De la place Vendôme à la rue de Valois
Entrée en politique en 2002 en tant que conseillère de Nicolas Sarkozy, cette magistrate de formation est nommée porte-parole de sa campagne en 2007 avant de devenir la première ministre de la Justice de son quinquennat. Elle passera deux années place Vendôme, instaurant notamment les peines planchers et réformant la carte judiciaire. Élue députée européenne en juin 2009, elle prend la route de Strasbourg, cédant son ministère à Michèle Alliot-Marie. Le ralliement surprise à Emmanuel Macron de cette proche de Nicolas Sarkozy n’est vraisemblablement pas dénué d’arrière-pensées politiques : nul n’ignore que la nouvelle ministre convoite de longue date la mairie de Paris qu’un accord entre l’opposition de droite et la majorité présidentielle lui permettrait peut-être de ravir à la gauche en 2026. Si certaines voix s’élèvent déjà pour pointer du doigt sa méconnaissance des problématiques du monde de la culture et sa mise en examen pour « corruption passive » et « trafic d’influence » dans le cadre de l’affaire Carlos Ghosn, d’autres soulignent la maîtrise des rouages de l’administration sur laquelle pourra s’appuyer la nouvelle ministre afin de faire avancer ses dossiers.

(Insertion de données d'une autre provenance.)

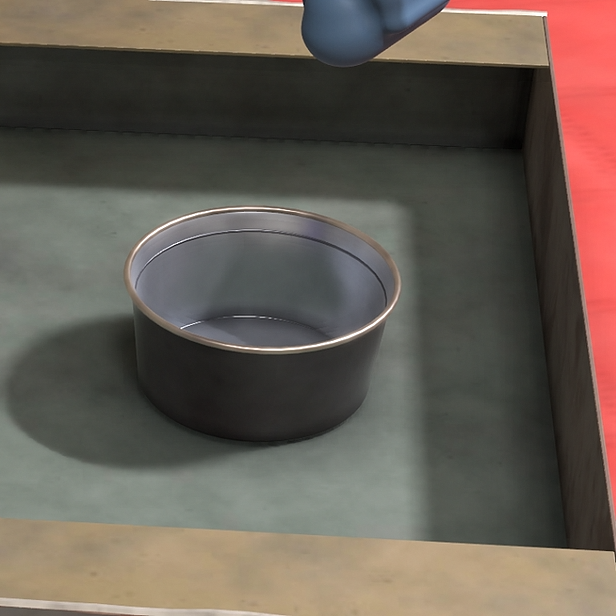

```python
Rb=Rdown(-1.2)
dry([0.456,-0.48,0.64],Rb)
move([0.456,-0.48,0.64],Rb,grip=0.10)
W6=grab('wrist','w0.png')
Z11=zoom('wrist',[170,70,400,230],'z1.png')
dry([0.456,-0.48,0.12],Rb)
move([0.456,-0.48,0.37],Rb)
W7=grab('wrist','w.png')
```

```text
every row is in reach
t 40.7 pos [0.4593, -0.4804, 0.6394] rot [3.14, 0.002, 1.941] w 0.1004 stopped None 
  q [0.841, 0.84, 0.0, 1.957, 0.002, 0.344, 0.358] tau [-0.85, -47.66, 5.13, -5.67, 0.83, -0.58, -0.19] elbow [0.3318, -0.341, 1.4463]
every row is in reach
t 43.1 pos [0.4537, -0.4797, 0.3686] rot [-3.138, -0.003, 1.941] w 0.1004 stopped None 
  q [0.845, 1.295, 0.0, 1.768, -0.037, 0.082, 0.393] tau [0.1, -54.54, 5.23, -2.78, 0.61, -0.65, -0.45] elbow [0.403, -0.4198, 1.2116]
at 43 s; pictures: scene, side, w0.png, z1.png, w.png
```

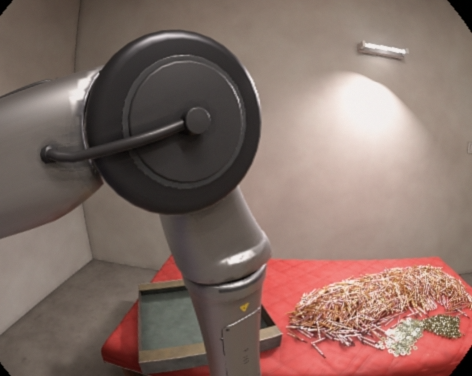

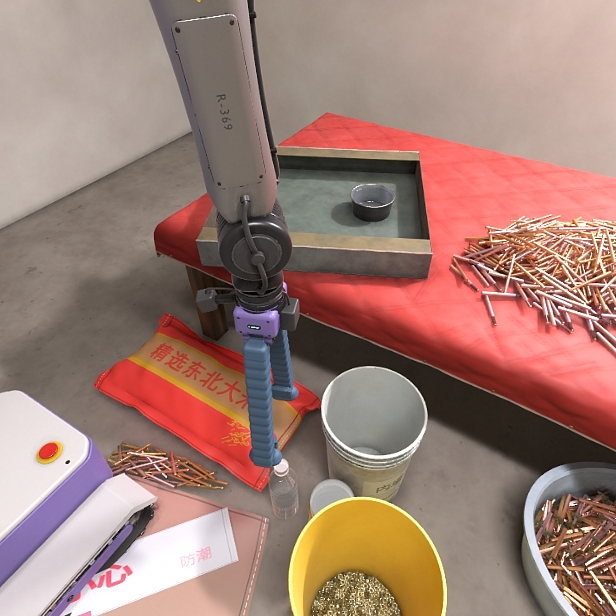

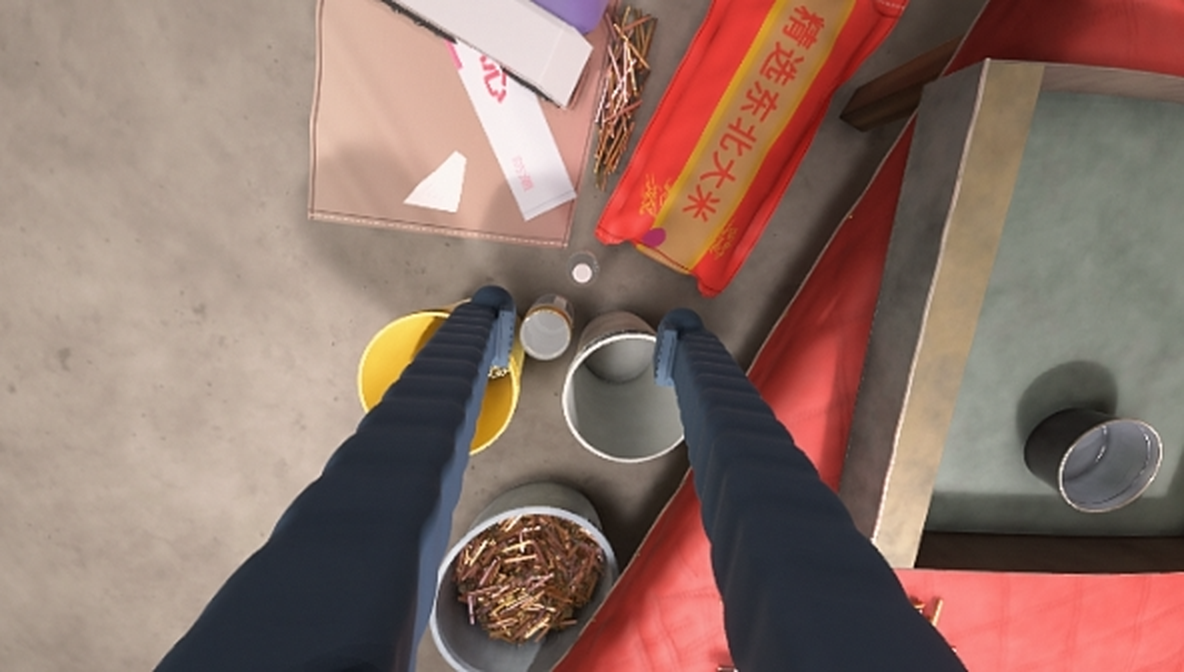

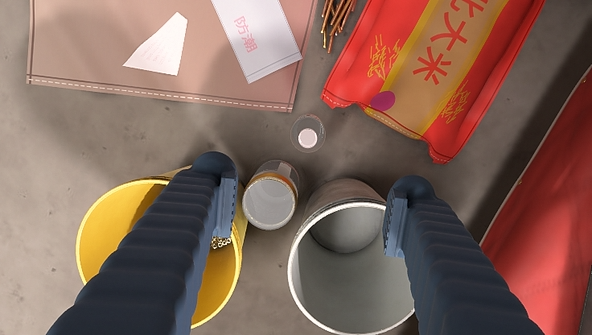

Meilleure ennemie d’Anne Hidalgo
« N’ayez pas peur, j’aime me battre », assurait ce matin Rachida Dati. Une déclaration qui n’étonnera pas les observateurs de la vie politique parisienne : maire du VIIe arrondissement de Paris, Rachida Dati a multiplié au fil des années les passes d’armes avec Anne Hidalgo, dont elle fut la rivale malheureuse aux élections municipales de 2020. Cette dernière n’a d’ailleurs pas manqué de réagir sur Instagram à sa nomination en souhaitant « bon courage aux acteurs du monde de la culture compte tenu des épreuves qu’ils vont traverser avec la nomination de Rachida Dati comme ministre de la Culture. » L’hostilité entre les deux élues s’est à plusieurs reprises déplacée sur le terrain patrimonial. Il y a quelques jours seulement, la future ministre interpellait Rima Abdul Malak a propos de la démolition programmée par l’Institut Curie, grâce à un permis délivré par la municipalité, du symbolique pavillon des Sources où travailla Marie Curie (Paris Ve) ; le projet a depuis lors été suspendu, mais l’édifice demeure non protégé. Son sort s’est cependant invité ce matin lors de la passation de pouvoir : « Je sais, chère Rachida, que tu vas veiller au destin du pavillon des Sources de Marie Curie. », confiait Rima Abdul Malak avant de tirer sa révérence. Rachida Dati usera-t-elle de sa position pour entraver les projets soutenus par l’Hôtel de Ville ? Elle pourrait notamment se pencher sur le réaménagement contesté du square de Notre-Dame de Paris, ou encore celui du Champ-de-Mars qu’elle ne s’était pas privée de critiquer par le passé.
Rima Abdul Malak : 20 mois rue de Valois
Fragilisée par ses prises de position dans l’affaire Gérard Depardieu et sa critique de la loi immigration, l’ancienne conseillère culture du Président de la République quitte donc le ministère après vingt mois d’exercice du pouvoir. Dans son discours de départ, elle regrette de n’être pas parvenue à « déjouer la malédiction des deux ans » qui semble frapper les locataires de la rue de Valois. Durant son ministère, elle a notamment œuvré au développement du Pass Culture, assuré l’ouverture de la Cité internationale de la langue française dans l’écrin du château de Villers-Cotterêts, ou encore favorisé les métiers d’art pour lesquels le gouvernement avait débloqué l’an passé une enveloppe de 340 millions d’euros.